06 novembre 2006

Soustache aux Ass & Dick - 4 - La Haine (PE)

La Haine (P.E.), Take 1: La voix du téléphone m'avait dit "8h30". Encore un rendez-vous de 8h30, décidémment une manie chez ces professionnels du chômage. Encore une plongée dans le métro aux heures de pointe, avec ses corps compressés, ses relents d'aftershave et de Tahiti Douche à la Vanille de Synthèse, ses petites mains manucurées qui cherchent à s'agripper à la barre déjà grasse, ses regards torves derrière des grilles de Sudoku.
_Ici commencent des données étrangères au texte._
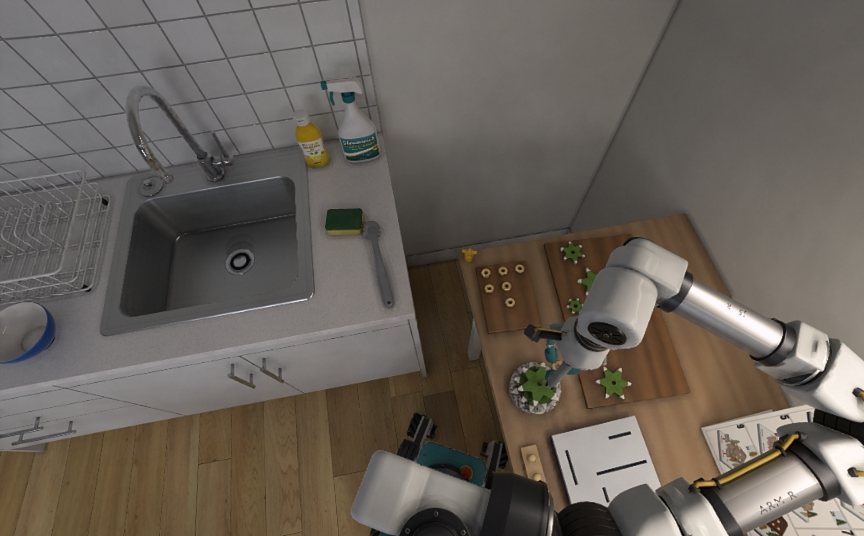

Retour brutal à l'étrangeté du monde.

Ils sont pleins de paradoxes, ces professionnels du chômage qui vous font lever tôt, comme tous les gens normaux, pour vous redonner le goût de l'activité, le sentiment d'appartenance à la grande famille de la production de richesses, le sens de la vie, quoi. Alors que franchement, qu'est ce qui donne plus envie de s'inscrire à la grasse mat' à vie que les heures de pointes dans le métro?


C'est donc pleine de bonne volonté que j'arrivais à l'agence ANPE qui m'avait été attribuée par je ne sais quelle loi du hasard, probablement hors de toute logique, en tous les cas bien au-delà de toute considération géographique. Je trouvai follement amusant qu'elle soit située dans une impasse. Bien, bien au fond.
Mon échange avec l'hôte d'accueil, qui lui aussi jouait au Sudoku, de manière à démontrer sa normalité d'actif face aux déficients du travail auxquels il était confronté jour après jour, le fut beaucoup moins, amusant.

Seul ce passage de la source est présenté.